The Monetary Board, the policy-making body of the Bangko Sentral ng Pilipinas (BSP) has approved the phased liberalization of bank branching policy through the issuance of revised guidelines that were subjected to extensive consultations with the banking industry associations, the general public, as well as other interested stakeholders. This effectively lifts the existing moratorium on the establishment of branches and other banking offices. The new regulations are aimed primarily at enhancing competition and the accessibility of efficient banking services in underserved areas.
Under the new guidelines, banks that meet the qualification requirements may now establish branches anywhere in the Philippines except in the cities of Makati, Mandaluyong, Manila, Parañaque, Pasay, Pasig and Quezon, and the Municipality of San Juan, in Metro Manila which will remain covered by branch moratorium for now. BSP studies indicated that these areas are presently adequately served by existing banking offices. Nevertheless, this still represents a significant liberalization since the rest of NCR will now be open for branching as well as all of Metro Cebu and Metro Davao.
Morever, branches of microfinance-oriented banks, microfinance-oriented branches of regular banks and branches that will cater primarily to the credit needs of duly-registered Barangay Micro Business Enterprises (BMBEs) may be established anywhere, even in the still closed areas, subject to compliance with a minimum capital requirement of P 325 million in the case of thrift banks and rural banks.
This special feature will allow large microfinance-oriented rural banks and thrift banks with head offices outside NCR to establish beachheads in the NCR. The pro-microfinance bias of the new regulations reflects the BSP’s desire to encourage the efficient delivery of microfinance to the basic or disadvantaged sectors for their microenterprises and small businesses and expand banking services to SMEs nationwide in a bid to increase the income levels and living standards of every Filipino.
Studies show that despite the proliferation of alternative touch points like phone-banking, internet banking and text banking, and distribution channels such as banking kiosks, convenience banking centers, express banking centers, hubs and spokes, the establishment of full-service branches is still the most effective way of reaching out to customers. Providing greater access to formal banking services will encourage residents to join the economic mainstream and stimulate the local economy by enhancing access to credit by local entrepreneurs and encouraging savings and investments.
However, the more relaxed branching guidelines do not provide a carte blanche for banks to expand at will. In general, only financially strong and well-managed banks, microfinance-oriented or not, are allowed to put up additional branches. As such, there are regulatory concerns that must be complied with such as compliance with the minimum capital requirements, risk-based capital adequacy ratio of not lower than 12%, CAMELS composite rating of at least “3” with Management score also of at least “3”, appropriate risk management system in place and no major supervisory concerns on safety and soundness.
Moreover, in the evaluation of the branch application, due consideration shall be given to ensure that banks recycle to the extent possible mobilized savings to meet the local community’s needs.

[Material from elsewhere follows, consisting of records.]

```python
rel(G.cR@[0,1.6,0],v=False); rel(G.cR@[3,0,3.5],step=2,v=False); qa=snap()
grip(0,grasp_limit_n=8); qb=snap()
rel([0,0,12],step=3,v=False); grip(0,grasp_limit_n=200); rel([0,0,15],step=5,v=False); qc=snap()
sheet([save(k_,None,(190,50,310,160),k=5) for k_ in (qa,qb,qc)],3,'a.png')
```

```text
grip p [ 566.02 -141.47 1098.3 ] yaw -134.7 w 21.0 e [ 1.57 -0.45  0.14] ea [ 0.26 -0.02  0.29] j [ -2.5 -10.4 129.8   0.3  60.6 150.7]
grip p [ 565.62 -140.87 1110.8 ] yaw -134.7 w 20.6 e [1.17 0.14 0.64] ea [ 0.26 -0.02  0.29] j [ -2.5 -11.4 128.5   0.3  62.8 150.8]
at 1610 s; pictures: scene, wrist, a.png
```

Several safeguards were also included to regulate excessive competition that could unduly weaken the banking system during the transition phase towards a fully liberalized environment. The proposed branch should be at least 200 meters away from an existing banking office but the distance requirement shall not apply in shopping malls or commercial center complexes, including special export processing zones, public markets, fish ports, livestock/agricultural trading centers, BIR collection offices and industrial/technological parks. A limit of two (2) banking offices shall be imposed in 4th to 6th class municipalities.
Banks proposing to establish branches shall be assessed, per application, a minimum branch processing fee of P 5,000 for microfinance-oriented banks and branches, P= 25,000 for rural banks and local cooperative banks, P 100,000 for non-affiliated thrift banks and national cooperative banks, and a maximum amount of P 200,000 for universal banks, commercial banks and non-affiliated thrift banks.
Additionally, the BSP likewise liberalized offsite solicitation and collection of deposits provided that the minimum capital requirement is met, there are no major supervisory concerns affecting safety and soundness of the bank, and the area of operations is confined to within one (1) hour normal travel time from the bank’s head office or branch, except in remote areas where more than the allotted time may be allowed. It is understood, however, that prescribed minimum internal control safeguards are in place.
“The phased liberalization of branching policy after more than six (6) years of moratorium , reflects the Monetary Board’s desire to see more competition in the banking system that should lead to lower cost of banking services, greater customer access, and improved quality of services. However, some limitations have been retained to regulate excessive competition that could also hurt the banking industry while it is still on the mend as well as to promote more even distribution of banking services to the countryside. We expect to review the policy regularly in the future toward further liberalization as circumstances may warrant,“ BSP Governor Amando M. Tetangco, Jr. said.